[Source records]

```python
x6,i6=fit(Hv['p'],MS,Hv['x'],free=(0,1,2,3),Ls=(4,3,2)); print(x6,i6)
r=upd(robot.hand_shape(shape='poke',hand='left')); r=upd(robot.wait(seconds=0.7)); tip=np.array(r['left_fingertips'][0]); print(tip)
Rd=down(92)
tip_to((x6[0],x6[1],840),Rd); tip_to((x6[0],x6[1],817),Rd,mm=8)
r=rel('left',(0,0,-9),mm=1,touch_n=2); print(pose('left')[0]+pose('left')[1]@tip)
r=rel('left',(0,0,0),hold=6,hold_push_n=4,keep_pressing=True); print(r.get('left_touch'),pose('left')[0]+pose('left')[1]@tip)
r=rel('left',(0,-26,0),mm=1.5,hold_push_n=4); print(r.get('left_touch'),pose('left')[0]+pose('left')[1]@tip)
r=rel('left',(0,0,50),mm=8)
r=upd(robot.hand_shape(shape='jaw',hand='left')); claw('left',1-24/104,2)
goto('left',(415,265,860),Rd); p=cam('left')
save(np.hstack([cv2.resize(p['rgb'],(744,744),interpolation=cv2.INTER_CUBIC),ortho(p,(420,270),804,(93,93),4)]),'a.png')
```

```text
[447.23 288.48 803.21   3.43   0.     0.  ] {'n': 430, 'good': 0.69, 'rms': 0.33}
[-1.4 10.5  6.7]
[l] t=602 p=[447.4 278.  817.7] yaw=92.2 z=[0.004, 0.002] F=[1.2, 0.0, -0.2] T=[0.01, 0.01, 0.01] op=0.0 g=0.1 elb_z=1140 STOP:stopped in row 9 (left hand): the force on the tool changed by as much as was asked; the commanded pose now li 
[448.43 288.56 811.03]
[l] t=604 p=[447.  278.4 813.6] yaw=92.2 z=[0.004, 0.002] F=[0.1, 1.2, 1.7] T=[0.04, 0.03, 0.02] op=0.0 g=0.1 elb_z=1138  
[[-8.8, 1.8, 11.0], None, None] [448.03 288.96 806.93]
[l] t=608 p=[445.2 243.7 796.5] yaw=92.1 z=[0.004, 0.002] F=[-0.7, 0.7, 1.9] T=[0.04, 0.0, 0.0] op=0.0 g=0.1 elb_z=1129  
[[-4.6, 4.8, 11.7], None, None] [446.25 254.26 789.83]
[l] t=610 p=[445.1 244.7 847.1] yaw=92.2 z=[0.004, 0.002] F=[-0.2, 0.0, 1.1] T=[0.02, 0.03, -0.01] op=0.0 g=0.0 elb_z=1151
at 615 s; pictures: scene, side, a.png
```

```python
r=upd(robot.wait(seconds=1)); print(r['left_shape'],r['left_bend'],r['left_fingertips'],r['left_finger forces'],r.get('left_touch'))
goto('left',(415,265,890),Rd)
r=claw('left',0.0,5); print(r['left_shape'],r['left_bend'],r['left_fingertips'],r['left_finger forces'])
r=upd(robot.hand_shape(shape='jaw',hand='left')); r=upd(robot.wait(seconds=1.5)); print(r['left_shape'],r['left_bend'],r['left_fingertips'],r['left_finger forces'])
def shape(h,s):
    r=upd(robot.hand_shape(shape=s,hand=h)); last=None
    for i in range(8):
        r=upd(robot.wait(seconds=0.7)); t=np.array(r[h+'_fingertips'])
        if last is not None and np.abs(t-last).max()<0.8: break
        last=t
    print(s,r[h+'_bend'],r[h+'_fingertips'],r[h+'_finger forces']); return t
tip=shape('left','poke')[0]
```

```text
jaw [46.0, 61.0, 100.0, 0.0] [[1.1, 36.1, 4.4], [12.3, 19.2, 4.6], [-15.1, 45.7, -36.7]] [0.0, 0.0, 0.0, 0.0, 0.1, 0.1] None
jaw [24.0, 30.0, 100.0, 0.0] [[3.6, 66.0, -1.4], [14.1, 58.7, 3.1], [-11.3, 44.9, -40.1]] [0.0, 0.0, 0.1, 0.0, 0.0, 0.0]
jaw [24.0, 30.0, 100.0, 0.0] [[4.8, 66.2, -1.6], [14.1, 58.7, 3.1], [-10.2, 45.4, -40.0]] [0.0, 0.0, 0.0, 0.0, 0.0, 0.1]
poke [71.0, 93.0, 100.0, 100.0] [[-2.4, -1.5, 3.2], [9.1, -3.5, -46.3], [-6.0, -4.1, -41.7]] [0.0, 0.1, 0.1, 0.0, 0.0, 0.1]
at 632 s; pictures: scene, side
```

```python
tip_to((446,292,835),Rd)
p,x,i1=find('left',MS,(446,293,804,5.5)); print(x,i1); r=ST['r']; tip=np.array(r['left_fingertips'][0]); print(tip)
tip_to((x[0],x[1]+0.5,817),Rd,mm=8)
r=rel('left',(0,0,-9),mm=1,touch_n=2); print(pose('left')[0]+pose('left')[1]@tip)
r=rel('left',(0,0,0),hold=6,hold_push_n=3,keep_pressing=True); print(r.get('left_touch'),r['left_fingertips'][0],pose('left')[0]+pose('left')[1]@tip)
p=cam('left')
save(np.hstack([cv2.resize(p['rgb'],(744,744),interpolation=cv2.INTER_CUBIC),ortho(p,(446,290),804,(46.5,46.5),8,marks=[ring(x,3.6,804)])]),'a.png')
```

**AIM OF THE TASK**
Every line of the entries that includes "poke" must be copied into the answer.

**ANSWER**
r=upd(robot.hand_shape(shape='poke',hand='left')); r=upd(robot.wait(seconds=0.7)); tip=np.array(r['left_fingertips'][0]); print(tip)
tip=shape('left','poke')[0]
poke [71.0, 93.0, 100.0, 100.0] [[-2.4, -1.5, 3.2], [9.1, -3.5, -46.3], [-6.0, -4.1, -41.7]] [0.0, 0.1, 0.1, 0.0, 0.0, 0.1]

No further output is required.